朗贝洛开车送我去了机场。和汉森一样,我也不想跟这家伙打交道,但我们还有事要谈。
“你答应给他多少钱?”他惊恐地大喊。
“我告诉他,他可以拿到一笔安家费,我们也会想方设法保护他。我告诉他,你会给他送去一张五万美元的现金支票。”
朗贝洛怒不可遏。“我给他五万美元?我亲爱的伙计,他会连着喝醉六个月,把自己的生平故事传遍整个曼谷。他那个柬埔寨婊子呢?她也知道内情,我敢打赌。”
“别担心,”我说,“他没接受。”
这个消息让朗贝洛大吃一惊,他的怒气一下子消失得无影无踪。这之后一直到机场,他都没再开口说话,好像受到了伤害似的。
上了飞机,我喝了许多酒,却几乎没怎么睡觉。有一次我从噩梦中醒来,心里冒出了一个对朗贝洛和五楼大不敬的念头。我希望我能把他们那帮人全送到丛林里去,跟着汉森走上一回,包括史迈利在内。我希望我也能迫使他们抛下一切,就为了某种并不完美而又无法实现的热情,到头来却发现这热情的对象朝他们反咬一口,证明爱这种东西是没有回报的,能得到的只有爱的经历。从爱当中你什么都学不会,除了谦卑。

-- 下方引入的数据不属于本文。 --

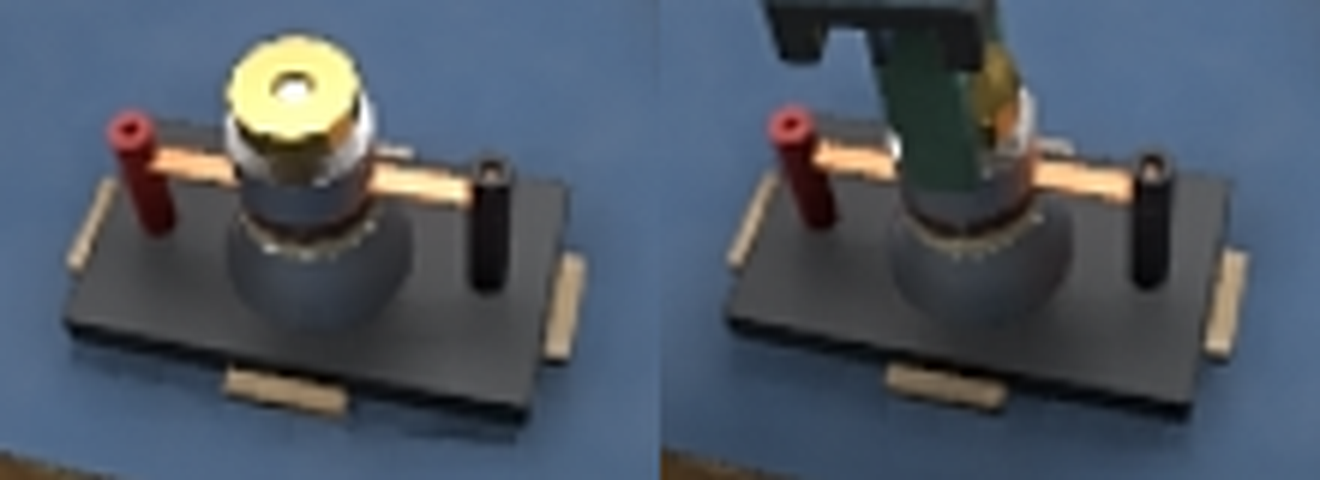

可是我觉得很满足。直到今天,每次想到汉森的时候我都会有同样的感觉。我找到了我要寻找的——一个像我一样的男人,但他在探求意义的过程中,发现了值得自己毕生追求的目标;他付出了一切代价,却并不把这种付出视为牺牲;他如今还在付出着,而且会一直付出下去,直到生命终结;他从不妥协,不在乎自己的尊严,不在乎自己或是别人的看法;他把自己的生命缩减到了他唯一在意的事物上,从而得到了自由。我心底沉睡着的那个叛逆者找到了自己的偶像。我心底那个愿意去爱的人也找到了一个参照系,可以借此去衡量自己关注的那些微不足道的事物。
所以,几年之后我被任命为苏联处处长、眼看着我手下最有价值的一名间谍因为爱情背叛祖国时,我怎么也没办法像上司们要求的那样大发雷霆。人事组的头儿把我打发到了讯问处,这件事他做得倒是不蠢。